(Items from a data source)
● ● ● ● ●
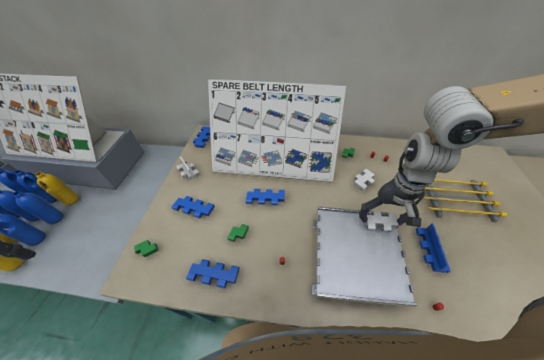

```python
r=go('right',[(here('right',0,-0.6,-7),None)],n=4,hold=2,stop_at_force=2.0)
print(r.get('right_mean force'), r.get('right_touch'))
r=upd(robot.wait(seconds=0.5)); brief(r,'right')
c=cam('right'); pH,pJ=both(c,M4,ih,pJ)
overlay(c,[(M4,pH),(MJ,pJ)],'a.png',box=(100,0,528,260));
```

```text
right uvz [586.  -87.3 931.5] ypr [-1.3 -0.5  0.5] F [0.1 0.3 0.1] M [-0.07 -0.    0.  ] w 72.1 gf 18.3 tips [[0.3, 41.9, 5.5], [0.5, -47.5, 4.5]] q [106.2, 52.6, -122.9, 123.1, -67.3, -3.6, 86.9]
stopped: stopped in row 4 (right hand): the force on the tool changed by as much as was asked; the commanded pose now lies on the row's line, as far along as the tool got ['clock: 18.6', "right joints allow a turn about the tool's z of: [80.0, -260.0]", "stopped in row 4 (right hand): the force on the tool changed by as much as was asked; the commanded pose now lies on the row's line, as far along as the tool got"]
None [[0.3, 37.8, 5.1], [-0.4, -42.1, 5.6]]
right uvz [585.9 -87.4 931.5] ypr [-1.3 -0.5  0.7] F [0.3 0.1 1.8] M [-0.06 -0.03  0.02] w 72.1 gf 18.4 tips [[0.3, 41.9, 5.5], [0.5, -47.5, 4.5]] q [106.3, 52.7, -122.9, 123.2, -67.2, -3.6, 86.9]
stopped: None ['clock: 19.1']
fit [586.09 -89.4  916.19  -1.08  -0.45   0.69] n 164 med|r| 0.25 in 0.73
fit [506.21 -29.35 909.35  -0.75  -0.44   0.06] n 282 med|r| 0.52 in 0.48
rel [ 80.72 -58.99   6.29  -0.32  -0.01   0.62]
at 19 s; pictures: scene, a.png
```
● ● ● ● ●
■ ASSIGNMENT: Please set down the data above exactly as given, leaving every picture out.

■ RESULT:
```python
r=go('right',[(here('right',0,-0.6,-7),None)],n=4,hold=2,stop_at_force=2.0)
print(r.get('right_mean force'), r.get('right_touch'))
r=upd(robot.wait(seconds=0.5)); brief(r,'right')
c=cam('right'); pH,pJ=both(c,M4,ih,pJ)
overlay(c,[(M4,pH),(MJ,pJ)],'a.png',box=(100,0,528,260));
```

```text
right uvz [586.  -87.3 931.5] ypr [-1.3 -0.5  0.5] F [0.1 0.3 0.1] M [-0.07 -0.    0.  ] w 72.1 gf 18.3 tips [[0.3, 41.9, 5.5], [0.5, -47.5, 4.5]] q [106.2, 52.6, -122.9, 123.1, -67.3, -3.6, 86.9]
stopped: stopped in row 4 (right hand): the force on the tool changed by as much as was asked; the commanded pose now lies on the row's line, as far along as the tool got ['clock: 18.6', "right joints allow a turn about the tool's z of: [80.0, -260.0]", "stopped in row 4 (right hand): the force on the tool changed by as much as was asked; the commanded pose now lies on the row's line, as far along as the tool got"]
None [[0.3, 37.8, 5.1], [-0.4, -42.1, 5.6]]
right uvz [585.9 -87.4 931.5] ypr [-1.3 -0.5  0.7] F [0.3 0.1 1.8] M [-0.06 -0.03  0.02] w 72.1 gf 18.4 tips [[0.3, 41.9, 5.5], [0.5, -47.5, 4.5]] q [106.3, 52.7, -122.9, 123.2, -67.2, -3.6, 86.9]
stopped: None ['clock: 19.1']
fit [586.09 -89.4  916.19  -1.08  -0.45   0.69] n 164 med|r| 0.25 in 0.73
fit [506.21 -29.35 909.35  -0.75  -0.44   0.06] n 282 med|r| 0.52 in 0.48
rel [ 80.72 -58.99   6.29  -0.32  -0.01   0.62]
at 19 s; pictures: scene, a.png
```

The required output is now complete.